A few delegates from Malta visited the Oxford College of Science for an ‘Inter-School Creativity Workshop’ recently.

Excited : The delegates from Malta.

Offering myriad opportunities to the students, the delegates said that they intend to build a relation with Indians in the education sector so that both the
countries can get a chance to know each other.

Organised jointly by the University of Malta and High Commission of Malta in
India, the purpose of the visit was to discuss the avenues which Malta education system can offer to an Indian student.

The workshop witnessed discussions on various topics. Apart from quality education, Malta, an archipelago, offers safe environment to foreign students, the Maltese delegates informed.

During the visit, the delegates interacted with the faculty and students of Oxford College. 
The students too showed keen interest in the workshop.
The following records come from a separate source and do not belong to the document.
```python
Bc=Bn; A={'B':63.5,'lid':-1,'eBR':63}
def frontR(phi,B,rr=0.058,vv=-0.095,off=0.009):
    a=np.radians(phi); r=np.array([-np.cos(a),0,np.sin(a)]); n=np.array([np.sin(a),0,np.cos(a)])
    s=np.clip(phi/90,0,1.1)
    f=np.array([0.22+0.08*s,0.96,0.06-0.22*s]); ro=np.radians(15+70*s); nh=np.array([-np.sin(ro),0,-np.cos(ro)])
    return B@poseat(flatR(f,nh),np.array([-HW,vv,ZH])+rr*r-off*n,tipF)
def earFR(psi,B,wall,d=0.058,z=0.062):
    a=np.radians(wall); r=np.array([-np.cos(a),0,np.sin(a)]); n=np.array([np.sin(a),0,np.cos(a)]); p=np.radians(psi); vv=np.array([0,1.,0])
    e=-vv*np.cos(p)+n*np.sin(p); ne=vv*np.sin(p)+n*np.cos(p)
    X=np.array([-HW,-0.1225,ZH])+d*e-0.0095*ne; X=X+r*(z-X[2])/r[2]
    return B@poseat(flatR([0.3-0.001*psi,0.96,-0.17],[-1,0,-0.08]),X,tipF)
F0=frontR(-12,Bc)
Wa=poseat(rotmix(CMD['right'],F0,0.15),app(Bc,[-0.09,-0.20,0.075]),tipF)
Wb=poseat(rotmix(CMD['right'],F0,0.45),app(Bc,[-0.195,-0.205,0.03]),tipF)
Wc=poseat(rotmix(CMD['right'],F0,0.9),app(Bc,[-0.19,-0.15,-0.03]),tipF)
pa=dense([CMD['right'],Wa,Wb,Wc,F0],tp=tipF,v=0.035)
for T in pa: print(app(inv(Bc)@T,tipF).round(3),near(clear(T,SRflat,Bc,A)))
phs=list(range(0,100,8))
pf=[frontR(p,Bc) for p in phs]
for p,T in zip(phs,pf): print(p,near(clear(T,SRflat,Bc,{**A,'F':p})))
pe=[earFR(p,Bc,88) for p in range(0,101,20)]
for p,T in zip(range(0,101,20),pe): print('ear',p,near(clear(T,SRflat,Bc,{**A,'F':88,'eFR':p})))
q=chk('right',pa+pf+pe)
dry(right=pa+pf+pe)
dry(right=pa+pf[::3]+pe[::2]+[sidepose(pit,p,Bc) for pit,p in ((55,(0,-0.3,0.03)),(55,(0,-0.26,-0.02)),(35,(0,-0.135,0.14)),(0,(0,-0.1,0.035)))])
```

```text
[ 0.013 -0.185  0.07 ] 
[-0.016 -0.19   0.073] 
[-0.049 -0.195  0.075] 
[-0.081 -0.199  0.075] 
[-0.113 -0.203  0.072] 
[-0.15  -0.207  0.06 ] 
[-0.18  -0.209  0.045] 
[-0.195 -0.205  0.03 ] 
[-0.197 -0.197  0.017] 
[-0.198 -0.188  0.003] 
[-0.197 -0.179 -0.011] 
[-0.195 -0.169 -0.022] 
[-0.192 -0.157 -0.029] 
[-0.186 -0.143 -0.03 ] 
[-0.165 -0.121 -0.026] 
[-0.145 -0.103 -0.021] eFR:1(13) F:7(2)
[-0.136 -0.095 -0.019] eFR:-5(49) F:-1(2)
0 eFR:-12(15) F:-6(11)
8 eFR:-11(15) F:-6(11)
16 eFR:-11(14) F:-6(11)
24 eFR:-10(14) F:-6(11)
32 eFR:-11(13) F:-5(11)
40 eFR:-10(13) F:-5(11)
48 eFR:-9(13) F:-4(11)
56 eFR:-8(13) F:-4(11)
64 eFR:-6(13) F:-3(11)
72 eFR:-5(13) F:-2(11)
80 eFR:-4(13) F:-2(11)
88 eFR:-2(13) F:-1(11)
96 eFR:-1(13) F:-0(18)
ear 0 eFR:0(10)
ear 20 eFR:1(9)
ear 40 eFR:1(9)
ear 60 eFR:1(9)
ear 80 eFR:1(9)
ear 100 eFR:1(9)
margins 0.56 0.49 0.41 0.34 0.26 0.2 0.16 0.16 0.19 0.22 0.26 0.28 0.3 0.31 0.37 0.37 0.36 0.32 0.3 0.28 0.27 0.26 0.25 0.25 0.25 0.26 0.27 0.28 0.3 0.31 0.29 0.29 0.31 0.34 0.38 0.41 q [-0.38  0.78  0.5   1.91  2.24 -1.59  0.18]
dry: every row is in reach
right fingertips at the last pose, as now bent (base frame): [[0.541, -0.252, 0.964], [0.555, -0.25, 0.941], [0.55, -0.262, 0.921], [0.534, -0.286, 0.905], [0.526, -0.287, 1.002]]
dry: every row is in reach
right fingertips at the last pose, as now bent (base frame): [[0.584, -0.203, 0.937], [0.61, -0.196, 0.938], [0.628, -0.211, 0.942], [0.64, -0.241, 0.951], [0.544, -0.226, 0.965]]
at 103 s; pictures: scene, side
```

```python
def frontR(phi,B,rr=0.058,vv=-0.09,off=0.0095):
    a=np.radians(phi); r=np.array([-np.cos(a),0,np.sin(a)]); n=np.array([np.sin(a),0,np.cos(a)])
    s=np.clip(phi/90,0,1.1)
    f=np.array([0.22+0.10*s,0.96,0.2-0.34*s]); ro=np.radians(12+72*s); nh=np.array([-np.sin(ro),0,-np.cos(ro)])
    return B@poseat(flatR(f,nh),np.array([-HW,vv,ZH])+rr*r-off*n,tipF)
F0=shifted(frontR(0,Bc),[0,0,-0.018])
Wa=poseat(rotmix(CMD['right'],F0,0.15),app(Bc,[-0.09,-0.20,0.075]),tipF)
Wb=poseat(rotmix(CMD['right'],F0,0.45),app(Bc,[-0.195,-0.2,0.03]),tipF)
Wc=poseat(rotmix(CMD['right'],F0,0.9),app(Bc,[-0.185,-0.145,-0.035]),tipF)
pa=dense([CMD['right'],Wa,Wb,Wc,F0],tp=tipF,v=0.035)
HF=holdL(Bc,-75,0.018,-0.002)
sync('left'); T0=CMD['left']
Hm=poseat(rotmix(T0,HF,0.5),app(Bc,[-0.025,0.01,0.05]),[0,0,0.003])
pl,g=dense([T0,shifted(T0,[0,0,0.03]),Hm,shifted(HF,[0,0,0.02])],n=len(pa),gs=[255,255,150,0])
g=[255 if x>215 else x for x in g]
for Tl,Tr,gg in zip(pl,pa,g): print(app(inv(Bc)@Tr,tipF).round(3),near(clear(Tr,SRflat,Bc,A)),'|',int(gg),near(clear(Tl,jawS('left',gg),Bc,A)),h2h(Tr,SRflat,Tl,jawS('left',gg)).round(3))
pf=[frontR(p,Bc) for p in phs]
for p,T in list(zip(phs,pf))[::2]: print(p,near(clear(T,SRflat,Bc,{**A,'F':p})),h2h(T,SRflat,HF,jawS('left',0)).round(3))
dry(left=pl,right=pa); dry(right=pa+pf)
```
Speaking of the similarities between Maltese and Indian education, Teresa Cutajar, Maltese High Commission to India, said, “As Malta was also a colony of Britain, the education system there is almost similar to that of India. And I’m highly impressed
by the quality of education the institutions are providing in Bangalore. Even though
we are a small country, we have certain areas of expertise that we want to showcase.”

Teresa also said that they are planning to organise a number of seminars in
the country to explain more about Maltese education.

Other delegates who visited the college were international and EU office director Stefania Fabri; dean of faculty of engineering Dr John Charles and the dean of faculty of science Charles Sammut.

Also, the delegates said they are keen on student exchange programme in which both the countries can explore their education system and learn about the different cultures.

The Maltese delegates also shared their opinion about the City and its food habits.
“Every two kilometres here, the language changes, so does the religion. It’s a fantastic place. We would like to visit the City again, be it for work purpose or just to explore,” admitted Teresa.

She added, “The diversity is so interesting. In South India, you will find peppery food whereas it’s different in North India.” The delegation’s visit was aimed at building relationships and exploring avenues of interaction.

The University of Malta has been promoting itself through the High Commission in India over the years which has often resulted in academic exchanges, organisation of seminars, sharing of knowledge and expertise with Indian higher education institutions.